The President began by reporting what was known about the situation and US plans to deal with it. Saddam Hussein had sworn that if American forces moved into Saudi Arabia he would liberate the kingdom from the Saudi royal family. There were now clear photographs — which the President passed around to us — showing that Iraqi tanks had moved right up to the border with Saudi Arabia. I said that it was vital to bolster the Saudis. The main danger was that Iraq would attack Saudi Arabia before the king formally asked the United States for help.

In fact, part of the way through our discussions, Dick Cheney telephoned the President from Saudi Arabia. He reported that King Fahd was fully behind the United States plan to move the 82nd Airborne Division together with forty-eight F-15 fighters to Saudi Arabia. The king’s only condition was that there should be no announcement until the forces were actually in place. This was excellent news. But how would we be able to conceal all this from the world media and the Iraqis who, if they knew about it, might well decide to go into Saudi Arabia at once? In fact, we were helped by the fact that all eyes were on the United Nations which was discussing Security Council Resolution 661, that imposed a ban on trade with Iraq and Kuwait, though making no explicit provision for its enforcement. American aircraft were eight hours into flight by the time the press discovered they had left.
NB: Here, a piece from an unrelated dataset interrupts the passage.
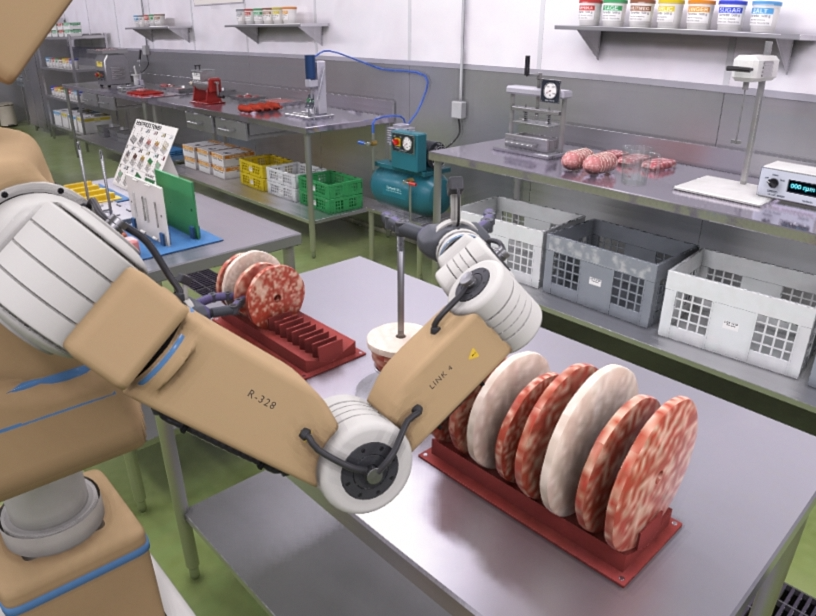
This meeting also saw the beginning of an almost interminable argument between the Americans — particularly Jim Baker — and me about whether and in what form United Nations authority was needed for measures against Saddam Hussein. I felt that the Security Council Resolution which had already been passed, combined with our ability to invoke Article 51 of the UN Charter on self-defence, was sufficient. Although I did not spell this out on the present occasion — there were too many other pressing matters to decide — my attitude, which had been reinforced as a result of our difficulties with the UN over the Falklands, was based on two considerations. First, there was no certainty that the wording of a resolution, which was always open to amendment, would finish up by being satisfactory. If not, it might tie our hands unacceptably. Of course, with the end of the Cold War the Soviet Union was likely to be more co-operative. Communist China, fearful of isolation, was also disinclined to create too many problems. But the fact remained that if one could achieve an objective without UN authority there was no point in running the risks attached to seeking it.
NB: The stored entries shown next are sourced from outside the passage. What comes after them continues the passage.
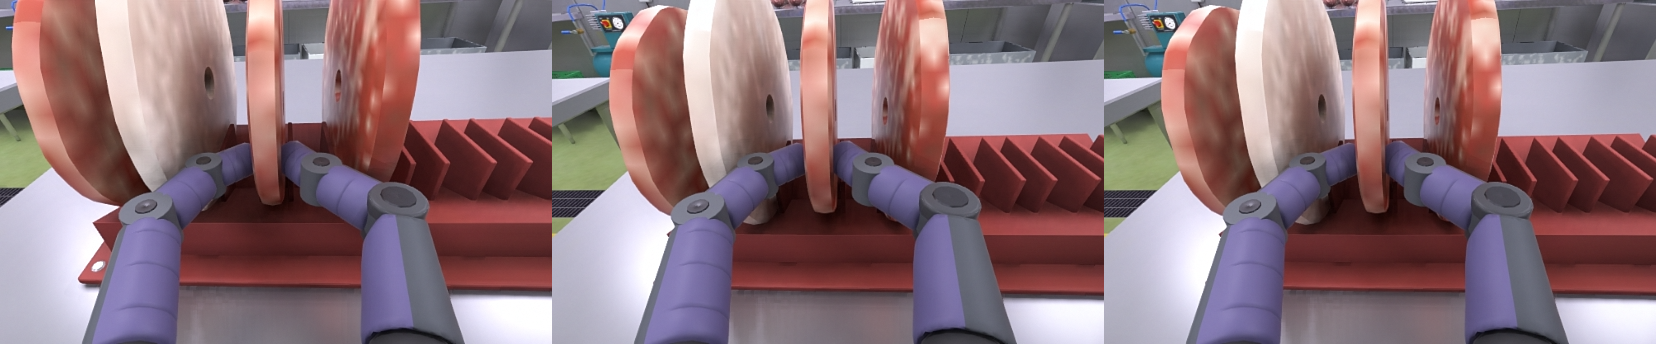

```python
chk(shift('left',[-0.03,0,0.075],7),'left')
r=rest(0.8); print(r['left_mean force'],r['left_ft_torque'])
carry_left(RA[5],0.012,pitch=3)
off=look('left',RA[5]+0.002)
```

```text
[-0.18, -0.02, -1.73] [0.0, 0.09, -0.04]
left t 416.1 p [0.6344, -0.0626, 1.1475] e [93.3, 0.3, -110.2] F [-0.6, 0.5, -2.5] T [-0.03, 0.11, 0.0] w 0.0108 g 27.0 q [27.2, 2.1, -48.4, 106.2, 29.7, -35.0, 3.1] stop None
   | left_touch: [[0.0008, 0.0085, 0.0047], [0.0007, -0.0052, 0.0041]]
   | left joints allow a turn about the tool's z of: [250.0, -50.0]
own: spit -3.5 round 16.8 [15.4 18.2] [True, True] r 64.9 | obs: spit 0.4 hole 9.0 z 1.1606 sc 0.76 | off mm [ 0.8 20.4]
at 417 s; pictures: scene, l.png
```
Second, although I am a strong believer in international law, I did not like unnecessary resort to the UN, because it suggested that sovereign states lacked the moral authority to act on their own behalf. If it became accepted that force could only be used — even in self-defence — when the United Nations approved, neither Britain’s interests nor those of international justice and order would be served. The UN was a useful — for some matters vital — forum. But it was hardly the nucleus of a new world order. And there was still no substitute for the leadership of the United States.
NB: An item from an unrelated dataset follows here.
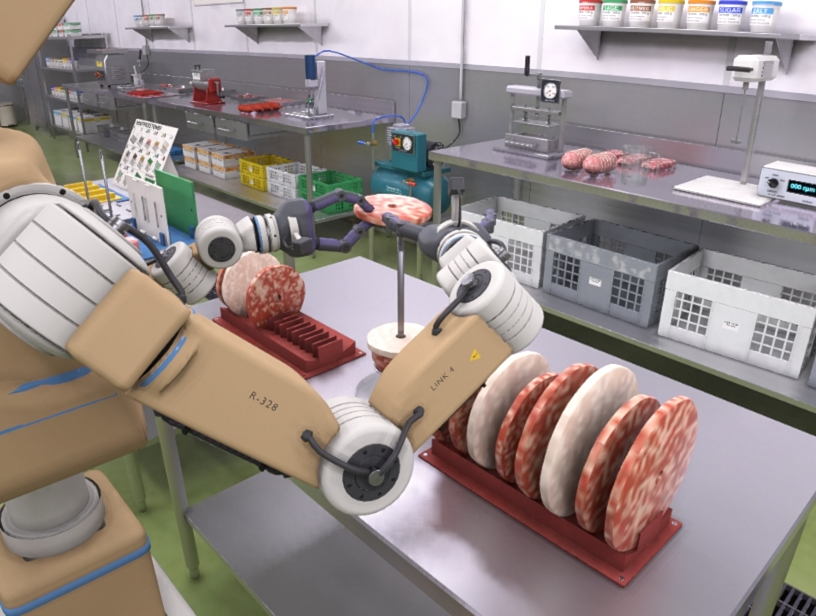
The discussion between President Bush and myself in Washington continued. I emphasized the importance of preparing to respond to any Iraqi use of chemical weapons. I also stressed that we should fight the propaganda war with vigour. This was a defensive action by the West to preserve Saudi Arabia’s integrity and anything which complicated or obscured that must be avoided. So, for example, we had to do everything to keep the Israelis out of the conflict. I also promised to use my contacts with Middle Eastern rulers to try to increase support for American action in defence of Saudi Arabia and to heighten the pressure on Iraq.